True, if we could avoid matching a regexp it would be preferable.

For example, users may want to use /d+/ but it doesn't accept +/- sign. It may be buggy in most cases.

That indeed sound like an easy mistake to do.

Can we add accept_underscore: false, make the pattern optional (scan_integer(pattern: /\d+/)) or something instead of mandatory pattern argument?

In my opinion, underscores should either not be supported or be opt-in, not opt-out, as it's a common thing in Ruby and YAML, but fairly rare otherwise, and I'm not even sure Ruby and YAML agree exactly on how underscores can be used.

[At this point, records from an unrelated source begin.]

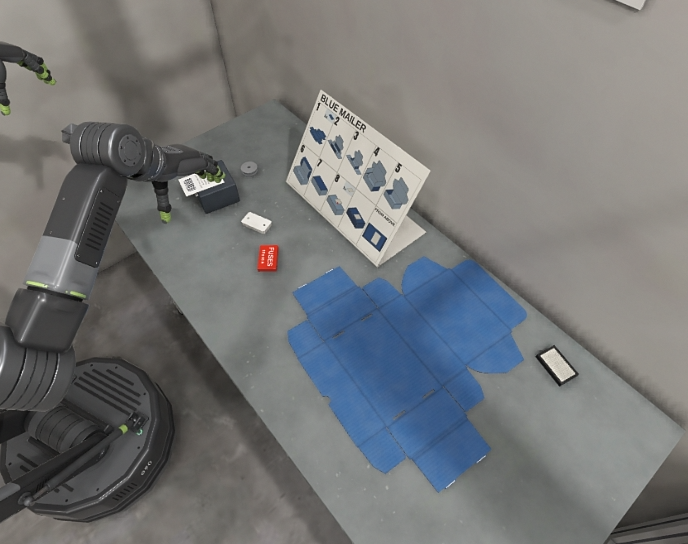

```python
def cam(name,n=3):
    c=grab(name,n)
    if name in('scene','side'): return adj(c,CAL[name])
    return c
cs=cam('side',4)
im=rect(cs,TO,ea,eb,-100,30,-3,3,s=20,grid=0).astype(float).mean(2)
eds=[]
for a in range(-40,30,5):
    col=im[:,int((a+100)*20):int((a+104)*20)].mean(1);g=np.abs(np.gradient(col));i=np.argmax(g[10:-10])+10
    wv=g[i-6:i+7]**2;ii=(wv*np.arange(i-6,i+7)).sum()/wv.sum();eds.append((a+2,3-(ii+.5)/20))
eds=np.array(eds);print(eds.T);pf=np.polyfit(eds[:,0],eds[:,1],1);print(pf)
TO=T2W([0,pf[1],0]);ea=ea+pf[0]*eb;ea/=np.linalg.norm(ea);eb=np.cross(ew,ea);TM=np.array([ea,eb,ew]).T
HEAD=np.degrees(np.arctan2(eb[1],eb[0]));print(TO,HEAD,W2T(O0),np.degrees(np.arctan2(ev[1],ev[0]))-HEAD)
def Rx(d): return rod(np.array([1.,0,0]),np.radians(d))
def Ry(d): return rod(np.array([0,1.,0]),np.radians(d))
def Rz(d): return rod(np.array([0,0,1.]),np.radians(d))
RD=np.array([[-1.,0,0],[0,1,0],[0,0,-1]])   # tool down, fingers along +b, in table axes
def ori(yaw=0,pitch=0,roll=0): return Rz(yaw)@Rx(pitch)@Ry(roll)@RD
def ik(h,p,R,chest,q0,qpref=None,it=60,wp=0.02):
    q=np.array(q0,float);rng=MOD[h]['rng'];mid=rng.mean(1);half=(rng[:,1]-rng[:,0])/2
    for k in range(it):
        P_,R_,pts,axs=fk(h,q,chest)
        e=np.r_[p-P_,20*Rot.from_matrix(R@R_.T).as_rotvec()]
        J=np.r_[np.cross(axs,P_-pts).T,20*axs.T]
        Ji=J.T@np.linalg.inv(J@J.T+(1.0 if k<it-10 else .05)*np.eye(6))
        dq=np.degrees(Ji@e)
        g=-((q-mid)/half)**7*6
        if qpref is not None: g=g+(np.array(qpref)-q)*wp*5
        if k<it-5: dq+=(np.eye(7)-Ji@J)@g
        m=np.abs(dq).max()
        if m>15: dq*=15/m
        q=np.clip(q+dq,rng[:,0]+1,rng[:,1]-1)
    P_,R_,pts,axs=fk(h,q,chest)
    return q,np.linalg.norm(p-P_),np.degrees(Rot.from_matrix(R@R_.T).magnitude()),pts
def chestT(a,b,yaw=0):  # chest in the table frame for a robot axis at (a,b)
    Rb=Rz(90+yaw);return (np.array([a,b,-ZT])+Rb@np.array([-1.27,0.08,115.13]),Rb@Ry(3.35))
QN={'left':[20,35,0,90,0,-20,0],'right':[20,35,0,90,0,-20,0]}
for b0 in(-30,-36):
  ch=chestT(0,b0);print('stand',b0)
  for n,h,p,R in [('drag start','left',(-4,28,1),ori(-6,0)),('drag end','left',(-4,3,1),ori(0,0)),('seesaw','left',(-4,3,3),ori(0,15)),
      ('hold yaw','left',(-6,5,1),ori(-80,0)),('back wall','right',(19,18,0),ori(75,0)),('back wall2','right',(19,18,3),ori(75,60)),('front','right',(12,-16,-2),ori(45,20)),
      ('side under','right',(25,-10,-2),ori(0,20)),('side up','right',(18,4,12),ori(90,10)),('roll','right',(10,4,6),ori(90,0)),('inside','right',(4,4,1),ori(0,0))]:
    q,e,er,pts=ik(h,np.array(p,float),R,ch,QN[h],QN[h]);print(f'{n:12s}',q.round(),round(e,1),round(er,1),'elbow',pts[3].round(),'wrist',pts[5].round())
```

So I think we shouldn't even support underscores, or at least not initially. strscan is used to parse all sorts of format, we probably shouldn't leak "rubyism's" into its default behavior.

For the float use case the PDF syntax is probably special because a digit before or after the period is not necessary

I think it's not that uncommon, Ruby, JavaScript, Python and likely many others support that, one notable exception I can think of being JSON.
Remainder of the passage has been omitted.